I am working with DOE Commercial Reference Building models to do some simplified, high-level analysis of what might be expected to be 'typical' levels of the coincidence of the load on HVAC systems in commercial buildings and utility system (transmission grid) peak demand. For the case described here, I am running the post-1980 Full Service Restaurant model for the Houston weather zone as developed, using EnergyPlus 7.2 (latest version in which models are available on DOE website).

My issue is that the models appear to be telling me something impossible: that cooling electricity energy use in several hours (77 hours, when run using TMY3 data) exceeds the amount of electricity the HVAC systems should draw when fully loaded. To arrive at this conclusion I obtain hourly Cooling:Electricity from the Meter file, and I obtain the HVAC systems capacities as estimated from the sizing run from the Cooling Coils table in the Equipment Summary of the HTML Tabular output report.

According to the .mtd file, this is what is rolled up on the Cooling:Electricity meter:

For Meter=Cooling:Electricity [J], ResourceType=Electricity, EndUse=Cooling, contents are: PSZ-AC2:2COOLC DXCOIL:DX Cooling Coil Electric Consumption PSZ-AC1:1COOLC DXCOIL:DX Cooling Coil Electric Consumption PSZ-AC2:2COOLC DXCOIL:DX Cooling Coil Crankcase Heater Consumption

For capacity from the sizing run, I use the sum of the Nominal Total Capacity of the two units as reported in the Cooling Coils table of the Equipment Summary (Table report). To convert this (output) capacity to input demand, I divide by the COP.

My basic question is, how can this happen?
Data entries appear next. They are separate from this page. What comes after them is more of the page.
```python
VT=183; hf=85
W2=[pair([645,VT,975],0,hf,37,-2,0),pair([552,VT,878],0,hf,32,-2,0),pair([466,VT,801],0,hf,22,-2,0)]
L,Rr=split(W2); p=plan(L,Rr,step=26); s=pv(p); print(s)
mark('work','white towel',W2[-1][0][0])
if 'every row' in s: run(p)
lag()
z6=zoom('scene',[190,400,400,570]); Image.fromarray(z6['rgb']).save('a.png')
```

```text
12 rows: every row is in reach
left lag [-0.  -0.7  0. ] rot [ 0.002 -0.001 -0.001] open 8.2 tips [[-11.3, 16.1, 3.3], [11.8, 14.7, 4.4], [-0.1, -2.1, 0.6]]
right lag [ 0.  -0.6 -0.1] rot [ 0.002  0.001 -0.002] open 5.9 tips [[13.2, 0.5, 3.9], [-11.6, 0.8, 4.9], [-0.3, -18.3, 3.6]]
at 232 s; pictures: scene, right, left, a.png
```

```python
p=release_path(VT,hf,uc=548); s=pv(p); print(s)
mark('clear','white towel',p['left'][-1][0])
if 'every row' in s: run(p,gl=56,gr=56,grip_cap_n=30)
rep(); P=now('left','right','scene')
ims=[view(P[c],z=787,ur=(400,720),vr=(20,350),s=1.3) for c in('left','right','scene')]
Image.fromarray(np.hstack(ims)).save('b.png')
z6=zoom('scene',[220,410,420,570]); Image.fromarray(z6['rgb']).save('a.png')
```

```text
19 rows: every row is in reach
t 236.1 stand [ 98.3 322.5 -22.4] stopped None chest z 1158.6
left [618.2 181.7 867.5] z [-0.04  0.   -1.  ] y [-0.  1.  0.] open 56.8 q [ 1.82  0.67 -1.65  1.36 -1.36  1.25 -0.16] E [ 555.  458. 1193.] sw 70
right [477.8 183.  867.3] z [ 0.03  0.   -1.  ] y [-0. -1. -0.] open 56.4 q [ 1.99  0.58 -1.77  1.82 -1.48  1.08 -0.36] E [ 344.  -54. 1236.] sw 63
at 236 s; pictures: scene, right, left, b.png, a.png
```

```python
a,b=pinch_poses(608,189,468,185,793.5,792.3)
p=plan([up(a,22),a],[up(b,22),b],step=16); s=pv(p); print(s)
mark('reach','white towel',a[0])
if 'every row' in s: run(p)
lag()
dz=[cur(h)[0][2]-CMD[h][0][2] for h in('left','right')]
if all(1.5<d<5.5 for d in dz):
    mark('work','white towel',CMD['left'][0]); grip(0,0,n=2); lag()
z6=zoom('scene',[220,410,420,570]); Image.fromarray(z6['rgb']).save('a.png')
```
Have I misunderstood/misused either the Nominal Total Capacity of the cooling coils from the Equipment Summary or the Cooling:Electricity meter 8,760 data as data sources for this comparison?

Further confusing matters, given use of a cooling sizing factor (Sizing:Parameters object) of 1.2, I would expect the maximum ratio of hourly cooling energy use (demand) to capacity to be closer to 1/1.2. Design day conditions used are standard - ASHRAE Fundamentals 0.4% design day, and I've run with both TMY2 and TMY3 data (FWIW, it's only with the TMY3 that I get demand in excess of capacity - with TMY2 I do get a coincidence factor less than 1, but not much less - 0.96).

Any insights would be greatly appreciated.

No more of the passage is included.